Quality life kami jalani bersama, sebagai seorang mantan penderita kanker yang terlahir kembali. Tidak lagi mengkhwatirkan masa depan, selama kami masih bernafas, kehidupan ini indah untuk berbagi.
Suami saya terlihat bahagia menjalani kehidupan sehari-harinya. Tanpa terasa, dua tahun sudah jauh terlewati. Vonis dokter masih terngiang, tapi bukan lagi sesuatu yang mengerikan.
Tidak ada yang percaya, penderita kanker stadium empat bisa kembali sehat. Tidak terbaring lemah di atas dipan, merintih sakit, menunggu ajal.

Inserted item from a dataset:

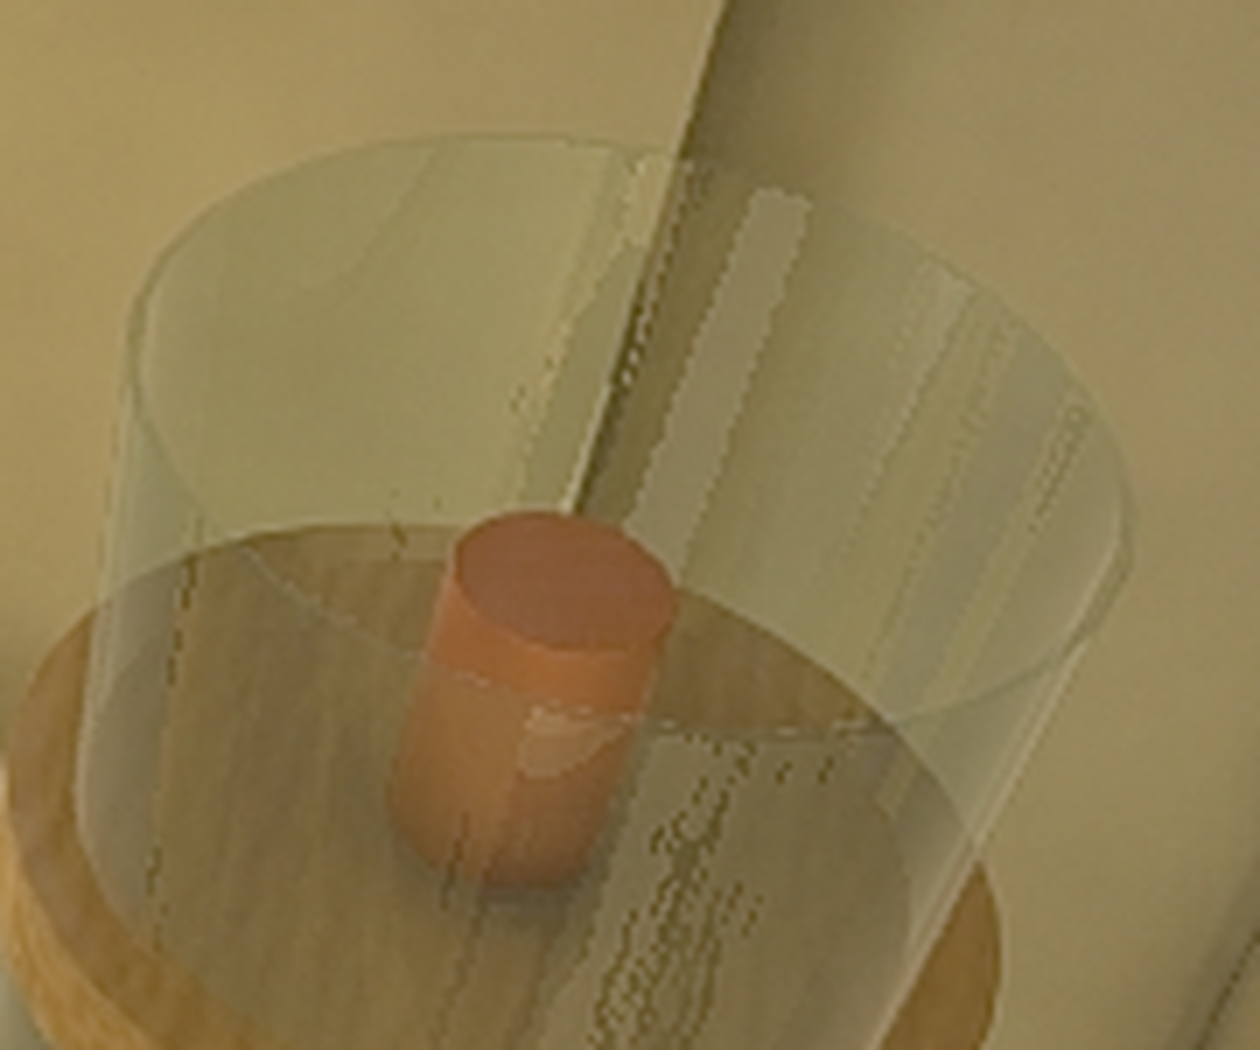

Kami berdua akhirnya bertekad, bahwa setiap momen penting adanya, tapi yang terpenting adalah saat ini. Bukan masa lalu, ataupun masa depan.

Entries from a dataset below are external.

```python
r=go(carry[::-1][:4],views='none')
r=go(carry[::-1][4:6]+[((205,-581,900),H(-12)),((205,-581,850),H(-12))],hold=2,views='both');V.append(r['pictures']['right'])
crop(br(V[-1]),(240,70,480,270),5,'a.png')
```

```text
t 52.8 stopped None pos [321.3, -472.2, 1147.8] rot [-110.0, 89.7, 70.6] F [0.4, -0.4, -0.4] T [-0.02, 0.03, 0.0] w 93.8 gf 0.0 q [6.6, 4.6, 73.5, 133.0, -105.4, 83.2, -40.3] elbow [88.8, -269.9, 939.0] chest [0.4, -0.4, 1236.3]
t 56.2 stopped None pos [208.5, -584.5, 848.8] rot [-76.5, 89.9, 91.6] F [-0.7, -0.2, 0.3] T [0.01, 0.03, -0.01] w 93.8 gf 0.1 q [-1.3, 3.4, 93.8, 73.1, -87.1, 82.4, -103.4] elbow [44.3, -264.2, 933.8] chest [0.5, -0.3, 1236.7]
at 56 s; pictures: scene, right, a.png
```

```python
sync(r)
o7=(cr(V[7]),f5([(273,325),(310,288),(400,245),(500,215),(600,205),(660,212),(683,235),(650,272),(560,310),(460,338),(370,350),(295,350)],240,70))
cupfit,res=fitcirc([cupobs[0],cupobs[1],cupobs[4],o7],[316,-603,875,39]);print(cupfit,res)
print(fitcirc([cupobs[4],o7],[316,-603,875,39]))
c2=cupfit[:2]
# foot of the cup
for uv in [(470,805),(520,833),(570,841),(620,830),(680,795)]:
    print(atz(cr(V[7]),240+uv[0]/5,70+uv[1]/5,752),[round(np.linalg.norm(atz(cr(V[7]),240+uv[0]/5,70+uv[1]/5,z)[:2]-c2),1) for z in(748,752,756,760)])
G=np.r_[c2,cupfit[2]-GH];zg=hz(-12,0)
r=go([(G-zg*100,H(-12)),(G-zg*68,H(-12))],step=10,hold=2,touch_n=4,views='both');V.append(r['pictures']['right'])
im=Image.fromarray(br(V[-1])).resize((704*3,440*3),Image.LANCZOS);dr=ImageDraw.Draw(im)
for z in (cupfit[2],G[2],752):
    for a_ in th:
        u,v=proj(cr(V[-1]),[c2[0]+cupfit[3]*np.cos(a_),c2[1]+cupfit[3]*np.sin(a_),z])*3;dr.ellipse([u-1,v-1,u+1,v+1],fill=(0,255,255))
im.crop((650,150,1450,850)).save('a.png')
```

Melakukan banyak kebaikan, membantu banyak orang, membagi kebaikan demi kebaikan.
Setelah hampir lima tahun kami menjalani hidup baru bersama, pada Januari 2019, kembali kami mendengar vonis terbaru. Entah mengapa kanker yang sudah raib kini muncul kembali.
Tempatnya di kepala, padahal gaya hidup sehat sudah dilakoni, pemeriksaan rutin dijalani.
Kami kembali kaget mendengarkannya. Tapi, suami saya ternyata sangat tenang menghadapinya. Ia tahu jika kanker belum tentu tidur selamanya. Lagipula sudah pernah muncul di paru-paru, salah satu organ terpenting tubuh. Stadium empat pula.
Si cabe rawit tidak mau menyerah. Ia nakal dan pandai memilih tempat. Kali ini di area kritikal, di dalam cairan kepala yang melindungi otak dan seluruh tulang belakang. Tidak akan lenyap hanya dengan radiasi biasa. Istilah kedokterannya; Leptomeningeal.
Ia tidak mudah terdeteksi, suami tidak memiliki gejala, karena memang staminanya sangat bagus. Itu pun baru diketahui setelah dua kali pengambilan cairan sum-sum tulang belakang.
Kanker ini tergolong sangat ganas. "Hanya mampu bertahan 2 hingga 4 bulan bu," dokter berkata lirih ketika suami terbaring di ruang pasien.